Abstract

Scholarship on Zionist and Israeli cinema is in agreement as to the major periods and movements in this corpus. During the prestate period, and especially after the 1920s, the Zionist movement used cinema to propagate Zionist ideology and to gather financial and political support. Following the 1948 independence of the State of Israel, and during the 1950s and 1960s, Israeli films continued to comply with the Zionist master-narrative. A heroic-nationalist genre related to the emergence of a generation of native-born Israelis—Sabras—now made the new Israeli warriors, and not the pioneering group, its protagonists. In the 1960s and 1970s, two genres that broke away from representing heroic nationalist mythology can be discerned. One is the popular Bourekas genre—mainly comedies but also melodramas and musicals—that focuses on the interethnic tension between Mizrahi and Ashkenazi Jews in Israeli society, which is resolved through the (ideologically suspect according to many scholars) union of a mixed ethnic couple.
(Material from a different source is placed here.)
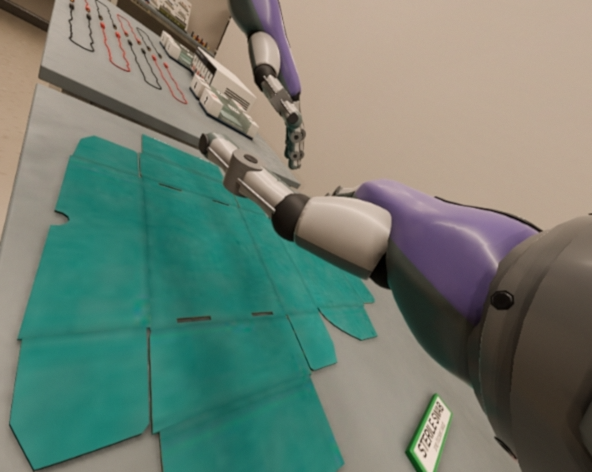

A different, small group of films from the mid-1960s and 1970s has been labeled by critics and scholars as personal cinema, Israeli modernist cinema, the Israeli New Wave, or the New Sensibility. These are often extremely low-budget, black-and-white, and ostensibly apolitical films that are characterized by experimental cinematic techniques; fragmentary, minimal, and open-ended narratives; alienated protagonists; and existential themes. While the Bourekas films were extremely successful at the box office but loathed by many critics, the personal cinema was warmly received by critics but suffered from dismal ticket sales. From the late 1970s, with the rise of the right-wing Likud Party, through the early 1990s, Israeli cinema was dominated by explicitly political films that tried to challenge the Zionist ideology of the past and gave increased visibility to outsiders and outcasts. This is also the period in which substantial academic scholarship on Israeli cinema began to appear, with works by Judd Ne’eman, Ella Shohat, and scholars such as Nurith Gertz, Nitzan Ben-Shaul, Yosefa Loshitzky, Yael Munk, Raz Yosef, Régine-Mihal Friedman, Orly Lubin, and Anat Zanger. Since the 1990s, and especially in the new millennium, Israeli films have enjoyed critical and popular success both locally and internationally. Scholarship has noted this cinema’s complex explorations of trauma and personal and collective memories and identities.